Reddi Miras

21 Temmuz 2014 Pazartesi

Bazen, “Bu CHP’nin işi gerçekten çok zor” diyorum. Ne yapsa, ne etse bir şekilde kendilerini suçlu konuma getirmeyi başarıyorlar ya, işte o zaman aklım duruyor. Mesela, Gazze ile ilgili bir çıkış yapıyorlar. El cevap, Dersim’den giriliyor, Yassı Ada’dan çıkılıyor ve gündem bir anda değişebiliyor.
CHP, bir şekilde son dönemde yaşanan hukuksuzluklara laf etmeye kalkıyor, 17 Aralık süreci ile ilgili konuşmaya çalışıyor. El cevap, cemaat ile muhalefeti işbirliği yapmakla suçluyor; İsmet İnönü’nün Adnan Menderes’e yaptıklarını sıralıyor ve gündem bir şekilde değişebiliyor.
CHP, Kürt sorunu ile ilgili olarak ilk raporları kendilerinin hazırladığını ve içinde bütün sosyal hakların olduğunu söylemeye çalışıyor. El cevap, İstiklal Mahkemeleri’nden giriliyor, Devlet Güvenlik Mahkemeleri’nden çıkılıyor ve gündem bir şekilde değişebiliyor.
CHP, Soma ile ilgili olarak o üzücü olay yaşanmadan önce, “Meclis’te konuyu gündeme getirdik” diyor. Sayın Başbakan, 1800’ler ve 1900’lerdeki yaşanmış maden kazalarından örnekler veriyor ve ülkemizde daha önceki yaşanmış ölümlü olayları anlatıyor. Kimse soruyu bile hatırlamıyor.
CHP, Suriye’de yaşanan olaylarla ilgili hükümetinin yanlış politikaları ile ilgili olarak bir açıklama yapmaya kalkıyor. El cevap, “Türkiye, Ortadoğu’nun sorunlarından uzak durmak adına bölgeye uzak durdu diye suçlanıyor” diyor, ama arkadaş kimse, “oralarda neler oluyor?” diye sorma gereğini duymuyor.
CHP, belediyelerdeki yolsuzluklarla ilgili olarak bir konuda konuşma gereğini hissettiğinde, önüne İSKİ skandalı getiriliyor. Kimse ne alaka diyemiyor.

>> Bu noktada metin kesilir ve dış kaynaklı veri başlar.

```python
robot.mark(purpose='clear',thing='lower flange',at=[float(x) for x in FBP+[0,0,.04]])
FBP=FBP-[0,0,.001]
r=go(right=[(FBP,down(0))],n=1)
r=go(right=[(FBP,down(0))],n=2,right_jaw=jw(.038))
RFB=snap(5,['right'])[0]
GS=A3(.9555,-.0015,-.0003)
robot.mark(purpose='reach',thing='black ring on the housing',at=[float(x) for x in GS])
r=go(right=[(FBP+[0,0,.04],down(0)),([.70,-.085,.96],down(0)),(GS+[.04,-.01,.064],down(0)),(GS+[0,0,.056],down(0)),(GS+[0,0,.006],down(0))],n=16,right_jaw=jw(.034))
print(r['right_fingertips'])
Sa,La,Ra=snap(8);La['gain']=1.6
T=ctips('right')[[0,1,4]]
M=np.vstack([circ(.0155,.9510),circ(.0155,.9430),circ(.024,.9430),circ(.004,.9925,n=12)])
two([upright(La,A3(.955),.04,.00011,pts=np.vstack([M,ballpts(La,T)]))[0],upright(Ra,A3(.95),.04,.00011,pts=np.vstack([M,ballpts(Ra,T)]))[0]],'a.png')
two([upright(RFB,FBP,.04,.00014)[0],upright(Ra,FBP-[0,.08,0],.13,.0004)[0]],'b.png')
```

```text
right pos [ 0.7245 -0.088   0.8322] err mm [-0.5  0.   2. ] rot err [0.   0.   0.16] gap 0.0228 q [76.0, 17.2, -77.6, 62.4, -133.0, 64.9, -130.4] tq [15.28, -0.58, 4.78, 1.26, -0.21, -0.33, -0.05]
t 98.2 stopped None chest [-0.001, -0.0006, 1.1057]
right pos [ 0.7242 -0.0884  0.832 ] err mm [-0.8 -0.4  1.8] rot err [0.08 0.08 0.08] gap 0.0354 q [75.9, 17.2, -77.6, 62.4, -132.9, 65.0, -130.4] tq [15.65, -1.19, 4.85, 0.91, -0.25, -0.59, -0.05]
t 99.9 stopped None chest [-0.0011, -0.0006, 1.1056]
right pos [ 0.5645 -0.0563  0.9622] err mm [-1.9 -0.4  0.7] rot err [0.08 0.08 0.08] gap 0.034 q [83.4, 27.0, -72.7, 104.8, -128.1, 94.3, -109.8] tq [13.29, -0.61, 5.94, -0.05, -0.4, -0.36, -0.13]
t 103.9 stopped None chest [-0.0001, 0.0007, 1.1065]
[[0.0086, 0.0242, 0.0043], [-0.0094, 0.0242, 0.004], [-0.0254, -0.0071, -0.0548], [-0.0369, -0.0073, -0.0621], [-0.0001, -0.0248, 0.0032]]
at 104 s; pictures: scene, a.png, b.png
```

CHP, hükümetin içindeki bazı bakanların yaptığı iddia edilen yolsuzluklarla ilgili gensoru veya Meclis araştırması açılması ile ilgili olarak Meclis’te faaliyetlerde bulunmaya çalışıyor ama karşısına, “Zaten siz Adnan Menderes’i de böyle suçlayarak ipe götürdünüz” deniyor.
CHP, dinin siyasete alet edilmesiyle ilgili olarak belli bir platformda açıklama yapmaya çalışıyor, karşısına “Zaten siz, Arapça ezanı yasaklamıştınız, camileri ahıra çevirmiştiniz” deniyor.
CHP, ormanla ilgili bir konu açmaya kalktığında, ormancı türküsü sizin döneminizde yaşandı, İkinci Dünya Savaşı ile ilgili olarak “insanları karneye bağladınız”, Musul’la ilgili konuşmaya kalktığında ise, “Zaten siz Lozan’da vermiştiniz…”, Yunanistan deseniz o zaman da, “On iki adayı siz zaten almadınız” diyorlar.
Ben CHP’nin yerinde olsam üç tane seçenekten birini tercih eder ve uygulardım. Ya partiyi kapatır, baştan bir parti kurar ve kimseye hesap vermezdim. Ya, “kardeşim ben size bugünün hesabını soruyorum, dedemin hesabını benden niye soruyorsun?” derdim. Ya da parti kalsın diyorsanız, reddi miras yapardım.
Ama siyaset yaptığım yer ve mekân önemli değil diyorsanız, bugünün hesabını korkmadan cesaretle sormaya devam ederdim ve atalarımı hatalarıyla sevdiğimi söyleyerek gülüp geçerdim. Bir ülkede en eski sivil toplum örgütleri futbol kulüpleri oluyorsa, zaten reddedecek bir siyasal miras da oluşmamış demektir.